In my letter, I pointed out that clinicians can improve the specificity of PSA screening by the following technique: when an elevated PSA occurs, repeat it a few times at short intervals and discard all but the lowest PSA for comparison to the biopsy threshold. This simple technique can spare many men from undergoing prostate biopsies, reducing potential harms from screening. Arguments against PSA screening often cite patient worry as a potential harm, which actually represents failure by clinicians to communicate the indolent behavior of many prostate cancers. Men offered screening should be informed that prostate cancers exhibit a range of behaviors, and often do not result in metastases or death.

Dr. Katz states that only 7% of men chose watchful waiting for localized prostate cancer in a recent registry, while 83% chose invasive treatments, despite the lack of convincing data to support the superiority of the latter. This again represents a failure of communication by the physicians involved. Patients are generally quite happy to avoid surgery when their clinician assures them it is not necessary or beneficial. We can increase the use of watchful waiting if we communicate effectively with our patients.

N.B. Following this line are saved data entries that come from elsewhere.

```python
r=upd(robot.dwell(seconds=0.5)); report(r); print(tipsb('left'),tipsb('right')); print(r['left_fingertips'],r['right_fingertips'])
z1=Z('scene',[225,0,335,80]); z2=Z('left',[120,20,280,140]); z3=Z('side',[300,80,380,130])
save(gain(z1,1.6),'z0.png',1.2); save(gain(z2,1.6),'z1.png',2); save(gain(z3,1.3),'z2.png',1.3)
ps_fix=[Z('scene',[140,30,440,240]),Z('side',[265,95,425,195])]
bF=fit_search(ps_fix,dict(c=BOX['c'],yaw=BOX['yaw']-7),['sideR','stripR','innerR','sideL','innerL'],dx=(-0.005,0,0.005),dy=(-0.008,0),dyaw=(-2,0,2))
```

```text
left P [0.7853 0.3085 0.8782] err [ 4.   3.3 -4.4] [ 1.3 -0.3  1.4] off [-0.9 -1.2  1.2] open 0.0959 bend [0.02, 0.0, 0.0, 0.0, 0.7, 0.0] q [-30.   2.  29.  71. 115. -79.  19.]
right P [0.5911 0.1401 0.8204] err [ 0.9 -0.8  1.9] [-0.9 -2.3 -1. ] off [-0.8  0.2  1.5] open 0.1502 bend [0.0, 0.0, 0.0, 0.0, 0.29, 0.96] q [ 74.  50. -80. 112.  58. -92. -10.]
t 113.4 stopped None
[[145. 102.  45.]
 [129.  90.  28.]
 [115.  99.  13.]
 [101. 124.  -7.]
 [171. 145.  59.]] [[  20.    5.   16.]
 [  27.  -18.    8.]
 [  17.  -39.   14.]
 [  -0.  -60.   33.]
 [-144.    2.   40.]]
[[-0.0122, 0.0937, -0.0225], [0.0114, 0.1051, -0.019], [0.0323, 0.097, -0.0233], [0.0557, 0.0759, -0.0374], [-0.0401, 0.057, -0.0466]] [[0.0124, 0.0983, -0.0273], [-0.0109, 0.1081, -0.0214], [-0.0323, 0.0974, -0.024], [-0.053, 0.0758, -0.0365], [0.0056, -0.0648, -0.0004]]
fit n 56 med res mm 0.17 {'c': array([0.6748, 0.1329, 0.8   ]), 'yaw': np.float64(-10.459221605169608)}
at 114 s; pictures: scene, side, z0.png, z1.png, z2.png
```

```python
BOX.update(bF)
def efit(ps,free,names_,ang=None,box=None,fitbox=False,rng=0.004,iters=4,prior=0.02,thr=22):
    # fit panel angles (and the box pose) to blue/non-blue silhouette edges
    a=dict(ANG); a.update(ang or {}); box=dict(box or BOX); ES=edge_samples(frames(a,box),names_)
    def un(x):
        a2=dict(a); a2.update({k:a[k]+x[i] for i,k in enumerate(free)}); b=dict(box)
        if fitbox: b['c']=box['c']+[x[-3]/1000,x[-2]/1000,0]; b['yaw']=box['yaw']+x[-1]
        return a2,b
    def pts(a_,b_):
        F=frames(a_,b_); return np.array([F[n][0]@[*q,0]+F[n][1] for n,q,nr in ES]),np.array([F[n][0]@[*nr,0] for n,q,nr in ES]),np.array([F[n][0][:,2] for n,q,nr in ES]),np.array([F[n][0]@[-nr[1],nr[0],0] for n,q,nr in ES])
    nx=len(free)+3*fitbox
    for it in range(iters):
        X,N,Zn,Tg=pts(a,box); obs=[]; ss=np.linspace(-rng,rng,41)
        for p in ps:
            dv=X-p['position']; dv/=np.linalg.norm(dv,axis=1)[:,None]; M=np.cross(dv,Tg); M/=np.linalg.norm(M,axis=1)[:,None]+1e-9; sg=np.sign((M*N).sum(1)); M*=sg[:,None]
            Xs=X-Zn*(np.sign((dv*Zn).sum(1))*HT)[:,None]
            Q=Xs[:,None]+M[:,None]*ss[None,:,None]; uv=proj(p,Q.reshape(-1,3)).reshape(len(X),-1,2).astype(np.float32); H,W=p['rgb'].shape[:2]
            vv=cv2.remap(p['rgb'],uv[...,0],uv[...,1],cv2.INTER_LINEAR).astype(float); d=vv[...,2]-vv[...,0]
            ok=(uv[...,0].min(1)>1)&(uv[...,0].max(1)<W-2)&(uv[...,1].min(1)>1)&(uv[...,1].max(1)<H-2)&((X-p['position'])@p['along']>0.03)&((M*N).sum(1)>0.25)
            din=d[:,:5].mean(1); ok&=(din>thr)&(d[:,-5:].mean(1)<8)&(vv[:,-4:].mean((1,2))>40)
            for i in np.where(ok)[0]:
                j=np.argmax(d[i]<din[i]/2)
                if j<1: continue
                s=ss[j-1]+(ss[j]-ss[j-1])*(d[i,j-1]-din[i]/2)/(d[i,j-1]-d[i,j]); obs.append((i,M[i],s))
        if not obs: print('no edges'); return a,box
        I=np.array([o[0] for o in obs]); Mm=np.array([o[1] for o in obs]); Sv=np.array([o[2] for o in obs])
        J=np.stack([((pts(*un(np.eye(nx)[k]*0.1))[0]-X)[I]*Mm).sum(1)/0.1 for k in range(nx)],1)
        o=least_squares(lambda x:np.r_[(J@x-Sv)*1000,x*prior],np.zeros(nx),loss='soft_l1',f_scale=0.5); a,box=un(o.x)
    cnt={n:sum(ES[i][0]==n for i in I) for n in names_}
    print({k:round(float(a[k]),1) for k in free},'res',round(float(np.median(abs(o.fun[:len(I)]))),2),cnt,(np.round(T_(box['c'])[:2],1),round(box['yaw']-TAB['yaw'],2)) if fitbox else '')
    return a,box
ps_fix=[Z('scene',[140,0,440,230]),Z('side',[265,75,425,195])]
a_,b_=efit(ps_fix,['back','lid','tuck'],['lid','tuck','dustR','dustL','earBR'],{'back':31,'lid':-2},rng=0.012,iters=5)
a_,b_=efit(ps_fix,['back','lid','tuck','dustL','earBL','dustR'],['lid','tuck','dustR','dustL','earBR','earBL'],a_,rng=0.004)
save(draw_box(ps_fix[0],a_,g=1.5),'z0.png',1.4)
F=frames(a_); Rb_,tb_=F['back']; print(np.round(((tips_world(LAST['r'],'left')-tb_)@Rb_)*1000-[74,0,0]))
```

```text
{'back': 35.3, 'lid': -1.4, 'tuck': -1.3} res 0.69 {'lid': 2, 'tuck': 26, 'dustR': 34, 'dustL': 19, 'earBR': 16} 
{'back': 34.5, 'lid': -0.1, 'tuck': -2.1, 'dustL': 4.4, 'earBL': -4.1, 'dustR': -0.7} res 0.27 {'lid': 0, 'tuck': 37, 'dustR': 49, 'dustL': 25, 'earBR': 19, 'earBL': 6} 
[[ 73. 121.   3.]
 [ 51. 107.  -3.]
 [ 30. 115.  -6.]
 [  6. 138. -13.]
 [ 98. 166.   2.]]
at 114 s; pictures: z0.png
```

Finally, I wish to correct an omission from the last paragraph of my letter, which should have read: “We need a large trial of PSA measured every 3 months during the first year (to establish a baseline PSA)....”

1: Allan GM, Chetner MP, Donnelly BJ, Hagen NA, Ross D, Ruether JD, Venner P.Furthering the prostate cancer screening debate (prostate cancer specificmortality and associated risks). Can Urol Assoc J. 2011 Dec;5(6):416-21. doi:10.5489/cuaj.11063. PubMed PMID: 22154638; PubMed Central PMCID: PMC3235209.